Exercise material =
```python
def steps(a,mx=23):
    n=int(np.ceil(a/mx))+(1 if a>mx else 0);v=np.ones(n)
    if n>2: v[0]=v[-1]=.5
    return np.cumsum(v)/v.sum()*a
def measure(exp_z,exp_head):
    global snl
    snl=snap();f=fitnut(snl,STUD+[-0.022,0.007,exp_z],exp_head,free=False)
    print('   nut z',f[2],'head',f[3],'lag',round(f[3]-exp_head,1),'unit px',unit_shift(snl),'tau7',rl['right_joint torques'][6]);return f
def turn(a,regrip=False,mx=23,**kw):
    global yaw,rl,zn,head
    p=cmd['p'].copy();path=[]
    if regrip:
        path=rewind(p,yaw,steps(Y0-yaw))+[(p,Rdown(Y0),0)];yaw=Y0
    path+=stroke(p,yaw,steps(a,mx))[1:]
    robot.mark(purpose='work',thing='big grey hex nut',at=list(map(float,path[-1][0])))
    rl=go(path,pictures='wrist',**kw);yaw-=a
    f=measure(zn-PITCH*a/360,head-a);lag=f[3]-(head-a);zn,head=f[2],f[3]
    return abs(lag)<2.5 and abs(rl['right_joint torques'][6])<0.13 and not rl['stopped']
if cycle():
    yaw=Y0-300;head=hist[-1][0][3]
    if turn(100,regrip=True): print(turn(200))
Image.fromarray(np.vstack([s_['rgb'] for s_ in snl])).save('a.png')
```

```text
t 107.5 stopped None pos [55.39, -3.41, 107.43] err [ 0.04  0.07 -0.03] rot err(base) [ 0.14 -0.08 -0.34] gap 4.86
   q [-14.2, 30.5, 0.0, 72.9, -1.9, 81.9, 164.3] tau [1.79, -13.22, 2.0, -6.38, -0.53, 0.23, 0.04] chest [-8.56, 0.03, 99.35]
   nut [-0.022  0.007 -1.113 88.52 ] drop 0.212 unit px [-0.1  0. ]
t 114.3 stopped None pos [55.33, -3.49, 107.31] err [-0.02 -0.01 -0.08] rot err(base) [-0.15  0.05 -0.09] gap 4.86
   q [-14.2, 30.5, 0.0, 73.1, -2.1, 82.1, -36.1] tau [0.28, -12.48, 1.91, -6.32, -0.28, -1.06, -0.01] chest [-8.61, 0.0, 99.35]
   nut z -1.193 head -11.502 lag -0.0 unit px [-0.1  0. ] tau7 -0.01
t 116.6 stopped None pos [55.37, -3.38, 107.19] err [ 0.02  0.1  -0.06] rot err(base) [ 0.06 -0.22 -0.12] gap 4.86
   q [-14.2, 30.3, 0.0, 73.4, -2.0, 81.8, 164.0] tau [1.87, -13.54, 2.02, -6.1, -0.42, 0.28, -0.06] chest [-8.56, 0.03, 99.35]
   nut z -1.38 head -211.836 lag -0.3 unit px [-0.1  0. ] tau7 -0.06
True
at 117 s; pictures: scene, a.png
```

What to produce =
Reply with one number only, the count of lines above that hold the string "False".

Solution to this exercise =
2